Here's the problem: The appearance of strong demand is an illusion foisted upon the economy by near-zero interest rates. Rates cannot stay down forever, and when they finally rise (and if history is a guide, they could boomerang upward), demand is all but certain to dry up. With nearly 70 percent of the economy tied to consumer spending, that's a really big deal.
Excessive Money Supply
In concert with lowering interest rates, the Fed bought bonds and infused cash into the economy. Lots of cash. The table below shows just how much the M1 money supply has grown over the past 10 years:
All that money has to go somewhere. And it does: Banks lend it out, consumers and businesses spend it, and the economy is stimulated in the process. However, much like demand created by artificially low interest rates, the excessive cash sloshing around is a house of cards. Not only will its stimulative effects diminish once the money supply normalizes, but it has the propensity to trigger above-normal levels of inflation.
Those of us old enough to remember the 1970s era of stagflation during the Carter administration know that feeling all too well. Some argue it's right around the corner.
Lack of Fiscal Discipline
America's utter unwillingness to practice fiscal discipline is so pervasive that deficits are considered a fact of life. Over the past 76 years, just 12 saw the budget balanced, the last time being in 2001.
Although Dick Cheney once insisted that “deficits don't matter,” that simply isn't true. Deficit spending means the U.S. government loses money every year, and a business that consistently posts losses endangers its own existence.
The ballooning national debt is the net result of fiscal and monetary malfeasance, and although low interest rates mask the serious nature of the threat, that won't last. Once interest rates begin marching upward, they could zoom out of control — in 1981, mortgage rates hit 18.5 percent — with the resulting rise in the percentage of the budget necessary to pay the interest potentially crippling the economy.
The aforementioned factors may have served to help grow the economy over the past seven years, but much like a funhouse mirror, the image is badly distorted.
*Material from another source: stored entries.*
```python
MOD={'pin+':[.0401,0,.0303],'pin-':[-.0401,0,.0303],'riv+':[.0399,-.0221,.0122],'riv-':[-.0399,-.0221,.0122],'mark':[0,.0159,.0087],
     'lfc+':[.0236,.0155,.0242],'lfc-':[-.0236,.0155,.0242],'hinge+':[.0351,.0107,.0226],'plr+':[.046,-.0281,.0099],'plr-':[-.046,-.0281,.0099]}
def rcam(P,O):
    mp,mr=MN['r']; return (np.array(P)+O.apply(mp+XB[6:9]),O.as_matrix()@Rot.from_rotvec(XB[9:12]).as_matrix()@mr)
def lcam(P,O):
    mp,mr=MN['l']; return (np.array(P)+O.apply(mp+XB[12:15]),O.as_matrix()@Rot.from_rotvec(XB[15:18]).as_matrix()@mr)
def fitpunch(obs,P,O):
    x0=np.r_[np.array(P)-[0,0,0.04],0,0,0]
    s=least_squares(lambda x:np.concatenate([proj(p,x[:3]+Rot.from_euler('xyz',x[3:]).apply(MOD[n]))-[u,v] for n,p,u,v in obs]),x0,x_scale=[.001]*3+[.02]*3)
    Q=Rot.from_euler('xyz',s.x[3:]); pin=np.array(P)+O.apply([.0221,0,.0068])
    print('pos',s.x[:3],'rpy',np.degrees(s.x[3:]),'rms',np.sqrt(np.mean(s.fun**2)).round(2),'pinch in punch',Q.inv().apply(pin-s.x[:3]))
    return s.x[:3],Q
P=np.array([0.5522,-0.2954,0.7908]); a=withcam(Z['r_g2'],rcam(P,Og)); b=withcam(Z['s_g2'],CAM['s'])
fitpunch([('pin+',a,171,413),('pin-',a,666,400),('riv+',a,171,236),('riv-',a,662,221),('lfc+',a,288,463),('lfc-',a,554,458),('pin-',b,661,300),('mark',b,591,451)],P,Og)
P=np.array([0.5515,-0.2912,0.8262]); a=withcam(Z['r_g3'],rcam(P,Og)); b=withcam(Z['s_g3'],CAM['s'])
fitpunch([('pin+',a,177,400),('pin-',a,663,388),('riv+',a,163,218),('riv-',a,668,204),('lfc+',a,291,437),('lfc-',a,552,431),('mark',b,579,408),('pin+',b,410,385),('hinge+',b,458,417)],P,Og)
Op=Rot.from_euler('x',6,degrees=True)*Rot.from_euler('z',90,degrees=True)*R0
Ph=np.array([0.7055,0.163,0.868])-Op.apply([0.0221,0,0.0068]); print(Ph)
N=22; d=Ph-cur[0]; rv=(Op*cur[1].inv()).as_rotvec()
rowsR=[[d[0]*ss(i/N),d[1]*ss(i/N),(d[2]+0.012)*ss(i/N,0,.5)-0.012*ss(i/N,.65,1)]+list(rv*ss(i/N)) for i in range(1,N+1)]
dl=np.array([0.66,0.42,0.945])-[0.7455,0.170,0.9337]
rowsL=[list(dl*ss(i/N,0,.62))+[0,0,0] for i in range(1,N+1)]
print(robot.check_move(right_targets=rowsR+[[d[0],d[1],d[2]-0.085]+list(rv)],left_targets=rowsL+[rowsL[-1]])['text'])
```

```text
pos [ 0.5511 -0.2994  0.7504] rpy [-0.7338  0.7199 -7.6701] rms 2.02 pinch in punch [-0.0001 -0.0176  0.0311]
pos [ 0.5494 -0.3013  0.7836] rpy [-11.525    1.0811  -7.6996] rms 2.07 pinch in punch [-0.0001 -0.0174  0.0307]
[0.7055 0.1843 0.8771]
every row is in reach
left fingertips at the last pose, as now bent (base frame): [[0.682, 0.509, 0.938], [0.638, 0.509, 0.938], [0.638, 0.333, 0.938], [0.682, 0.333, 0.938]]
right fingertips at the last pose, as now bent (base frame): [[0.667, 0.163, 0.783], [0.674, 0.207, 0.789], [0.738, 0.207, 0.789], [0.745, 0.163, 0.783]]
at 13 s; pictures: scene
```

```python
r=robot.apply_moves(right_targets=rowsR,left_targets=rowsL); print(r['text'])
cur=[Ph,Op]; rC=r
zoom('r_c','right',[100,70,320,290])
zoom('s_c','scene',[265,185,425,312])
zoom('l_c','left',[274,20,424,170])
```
Gross domestic product may have grown, but at a rate less than two-thirds the post-WWII average. Jobs have rebounded somewhat and the official unemployment rate has diminished, but so has the Labor Force Participation Rate, meaning the official unemployment rate hides the fact that lots of Americans aren't working. Adjusted for inflation, income has fallen. Worst of all, the biggest factors driving the recovery — low interest rates, a burgeoning money supply and debt, and deficit irresponsibility — are the metaphorical equivalent of a freight train about to jump the tracks. When it does, watch out.
The Day of Reckoning Is Coming
Damon Lindelof once wrote, “There is no suspense in inevitability.” We may not know when it will happen, but there is no question that the day of reckoning is coming.
The United States cannot continue to manipulate interest rates, the money supply, and the budget without serious consequences to its long-term economic health. The only solution is to allow market forces to take hold, impose fiscal and monetary discipline, take the resulting medicine and ride out the storm
The meager 1.2 percent growth in second quarter GDP may have landed with a resounding thud, but without the courage of convictions overcoming political cowardice, the bigger worry is that the next loud thumping sound will be the other shoe dropping on the economy.